Letteratura femminile

L’AMANTE

Duras Marguerite

Descrizione: Il ritratto di una famiglia francese nell'Indocina degli anni trenta e una storia d'amore fra una adolescente francese e un uomo cinese.

Categoria: Letteratura femminile

Editore: Feltrinelli

Collana:

Anno: 1988

ISBN:

Recensito da Lucilla Parisi

Le Vostre recensioni

Il corpo di Hélène Lagonelle è pesante, ancora innocente, la morbidezza della pelle è quella di certi frutti, quasi al di là della percezione, illusoria, sconvolgente. Hélène Lagonelle fa venire voglia di ucciderla, fa balenare il sogno meraviglioso di darle la morte con le proprie mani. Porta inconsapevolmente quelle forme di fior di farina, le esibisce per mani che le impastino, per bocche che le mordano, senza trattenerle, senza conoscerle, senza conoscerne il favoloso potere. Vorrei mordere i seni di Hélène Lagonelle, come lui morde i miei, nella camera della città cinese dove ogni giorno vado ad approfondire la conoscenza di Dio. Esser divorata da quei suoi seni di fior di farina“.

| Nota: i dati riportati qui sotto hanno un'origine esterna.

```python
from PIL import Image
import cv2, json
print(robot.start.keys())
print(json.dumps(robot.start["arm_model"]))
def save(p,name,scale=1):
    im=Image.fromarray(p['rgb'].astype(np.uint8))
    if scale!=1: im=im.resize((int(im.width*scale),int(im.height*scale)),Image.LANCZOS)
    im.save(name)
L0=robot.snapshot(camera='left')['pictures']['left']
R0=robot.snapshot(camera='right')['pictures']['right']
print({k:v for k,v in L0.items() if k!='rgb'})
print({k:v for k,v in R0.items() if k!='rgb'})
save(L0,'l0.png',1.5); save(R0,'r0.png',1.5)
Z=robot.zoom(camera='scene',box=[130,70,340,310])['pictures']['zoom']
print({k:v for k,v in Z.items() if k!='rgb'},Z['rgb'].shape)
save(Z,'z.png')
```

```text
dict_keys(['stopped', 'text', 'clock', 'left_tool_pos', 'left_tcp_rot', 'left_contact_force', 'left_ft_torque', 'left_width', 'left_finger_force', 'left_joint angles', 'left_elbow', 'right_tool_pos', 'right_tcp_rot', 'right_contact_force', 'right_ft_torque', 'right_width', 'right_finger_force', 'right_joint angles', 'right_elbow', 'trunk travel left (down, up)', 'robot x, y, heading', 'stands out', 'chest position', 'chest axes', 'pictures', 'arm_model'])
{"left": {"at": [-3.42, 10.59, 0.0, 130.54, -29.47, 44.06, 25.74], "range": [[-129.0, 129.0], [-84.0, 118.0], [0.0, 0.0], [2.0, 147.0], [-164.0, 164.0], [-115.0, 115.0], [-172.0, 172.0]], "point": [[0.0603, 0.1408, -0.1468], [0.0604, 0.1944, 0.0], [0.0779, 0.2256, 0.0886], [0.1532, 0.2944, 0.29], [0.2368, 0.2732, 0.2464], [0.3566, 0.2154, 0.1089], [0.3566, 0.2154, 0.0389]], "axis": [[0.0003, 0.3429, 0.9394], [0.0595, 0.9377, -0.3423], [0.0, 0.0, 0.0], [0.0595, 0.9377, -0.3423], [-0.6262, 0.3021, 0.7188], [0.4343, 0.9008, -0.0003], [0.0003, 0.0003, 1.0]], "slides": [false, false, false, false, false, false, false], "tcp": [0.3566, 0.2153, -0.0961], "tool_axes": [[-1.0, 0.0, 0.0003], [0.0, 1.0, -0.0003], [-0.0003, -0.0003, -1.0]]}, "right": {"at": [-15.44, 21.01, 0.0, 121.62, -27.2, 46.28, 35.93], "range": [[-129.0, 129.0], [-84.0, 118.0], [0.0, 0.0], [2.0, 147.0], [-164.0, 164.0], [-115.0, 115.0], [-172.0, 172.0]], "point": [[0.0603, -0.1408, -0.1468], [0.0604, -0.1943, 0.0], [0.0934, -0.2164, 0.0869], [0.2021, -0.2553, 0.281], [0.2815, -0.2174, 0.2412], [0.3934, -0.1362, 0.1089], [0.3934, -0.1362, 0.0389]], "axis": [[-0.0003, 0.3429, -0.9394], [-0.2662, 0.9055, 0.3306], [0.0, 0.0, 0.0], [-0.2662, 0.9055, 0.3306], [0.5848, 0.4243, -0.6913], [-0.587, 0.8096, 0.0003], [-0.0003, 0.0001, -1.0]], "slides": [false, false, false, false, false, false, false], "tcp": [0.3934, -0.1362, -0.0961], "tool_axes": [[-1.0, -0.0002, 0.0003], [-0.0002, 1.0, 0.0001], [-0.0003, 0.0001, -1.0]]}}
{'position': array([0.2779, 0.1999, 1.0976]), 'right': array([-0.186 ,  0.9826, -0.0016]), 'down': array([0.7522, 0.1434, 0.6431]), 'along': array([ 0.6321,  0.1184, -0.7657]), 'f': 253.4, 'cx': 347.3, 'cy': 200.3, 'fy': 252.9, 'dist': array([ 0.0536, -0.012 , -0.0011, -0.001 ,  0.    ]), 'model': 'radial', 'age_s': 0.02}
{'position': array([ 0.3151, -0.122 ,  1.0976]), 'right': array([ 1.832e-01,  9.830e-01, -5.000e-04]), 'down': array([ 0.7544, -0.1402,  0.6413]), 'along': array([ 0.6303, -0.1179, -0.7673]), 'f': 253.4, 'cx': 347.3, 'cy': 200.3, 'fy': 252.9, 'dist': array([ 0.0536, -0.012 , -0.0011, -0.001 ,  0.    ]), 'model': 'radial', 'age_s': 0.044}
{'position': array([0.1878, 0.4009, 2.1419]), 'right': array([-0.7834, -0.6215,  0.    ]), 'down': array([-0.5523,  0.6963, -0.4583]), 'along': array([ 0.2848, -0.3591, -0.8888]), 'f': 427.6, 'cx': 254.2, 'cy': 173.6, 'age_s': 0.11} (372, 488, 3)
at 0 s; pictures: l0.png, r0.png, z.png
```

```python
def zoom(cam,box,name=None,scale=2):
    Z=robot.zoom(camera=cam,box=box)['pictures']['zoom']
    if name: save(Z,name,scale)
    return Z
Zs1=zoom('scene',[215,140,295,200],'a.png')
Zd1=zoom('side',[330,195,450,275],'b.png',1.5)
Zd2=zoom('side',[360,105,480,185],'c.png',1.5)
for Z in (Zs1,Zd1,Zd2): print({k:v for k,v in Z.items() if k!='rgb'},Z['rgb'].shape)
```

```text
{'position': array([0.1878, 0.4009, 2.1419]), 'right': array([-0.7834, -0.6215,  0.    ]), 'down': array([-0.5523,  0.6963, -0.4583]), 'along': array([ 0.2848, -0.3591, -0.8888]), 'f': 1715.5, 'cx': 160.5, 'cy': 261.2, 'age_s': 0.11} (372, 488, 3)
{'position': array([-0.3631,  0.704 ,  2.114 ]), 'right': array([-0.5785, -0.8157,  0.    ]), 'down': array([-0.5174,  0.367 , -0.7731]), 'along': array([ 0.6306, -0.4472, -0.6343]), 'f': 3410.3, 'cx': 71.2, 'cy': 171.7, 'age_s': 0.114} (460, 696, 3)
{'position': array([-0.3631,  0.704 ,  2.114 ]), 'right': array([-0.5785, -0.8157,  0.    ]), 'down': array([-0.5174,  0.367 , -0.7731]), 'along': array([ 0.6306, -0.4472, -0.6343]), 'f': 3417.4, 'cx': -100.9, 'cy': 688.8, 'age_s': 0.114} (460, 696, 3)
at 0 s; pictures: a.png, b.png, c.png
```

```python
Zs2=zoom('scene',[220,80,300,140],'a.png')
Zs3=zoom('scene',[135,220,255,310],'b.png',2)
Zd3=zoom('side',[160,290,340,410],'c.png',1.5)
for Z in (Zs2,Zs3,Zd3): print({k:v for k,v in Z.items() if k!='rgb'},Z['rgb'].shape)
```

Le parole di Marguerite Duras si spalmano sulla pagina come fossero cibo da gustare. Assaporare gli attimi di erotismo tra la ragazzina “bianca” di Saigon e il suo amante cinese è quasi inevitabile. Momenti rubati alla vita e consumati nell’intimità claustrofobica di una garconnière. In quel luogo di amore e perversione si prendono i loro corpi risucchiati dal desiderio disperante, per lasciarsi sfiniti e sanguinanti.

Fuori, il rumore della città è vicino, “si strofina contro il legno delle persiane. Sembra che la gente attraversi la stanza“. Oltre quelle persiane e quegli incontri clandestini, al di là dei loro corpi, ci sono due vite tanto distanti quanto egualmente infelici, dove l’indigenza imbarazza almeno quanto la ricchezza, dove il diverso colore della pelle invita a tenere le distanze. Due mondi che si incontrano ma non si confondono, in una società dove ciascuno occupa, dalla nascita, il proprio posto.

Di fronte ad un destino che procede ineluttabile verso la fine, i due amanti consumano il loro desiderio con lentezza, rispettando un rituale di gesti e silenzi, necessari ad ingannare il tempo della loro separazione.

Guardavo quel che faceva di me, come si serviva di me, non avevo mai pensato che si potesse farlo in quel modo,andava oltre le mie aspettative, assecondava il destino del mio corpo. Così ero diventata la sua bambina. Anche per lui ero diventata qualcosa di diverso“.

Non c’è spazio per sentimentalismi, per frasi d’amore o per promesse. Non c’è tempo neppure per la sofferenza, solo pianti vani, strozzati, rabbiosi.

Marguerite Duras tratteggia il suo passato come fosse un album di scatti sbiaditi, lontani. Alcune immagini suscitano nella scrittrice ricordi vivi e dolorosi, altre appaiono volutamente più sfumate, per la paura – sembra – di essere travolta dalla violenza di emozioni riposte, superate, dimenticate. Talvolta guarda dall’esterno quella ragazzina bianca, provando compassione e tenerezza per la sua umana fragilità, incapace – nonostante le apparenze – di affrontare con distacco il suo amante, fino a piangere di rabbia “all’idea di non poter cambiare la sorte“. Quando invece il ricordo si fa vivo, ritroviamo passi di un erotismo delicato e sapiente, come nelle descrizioni dei corpi dell’amante o della compagna Hélène o quando il piacere crescente dell’orgasmo diventa un “mare, sconfinato, semplicemente incomparabile“.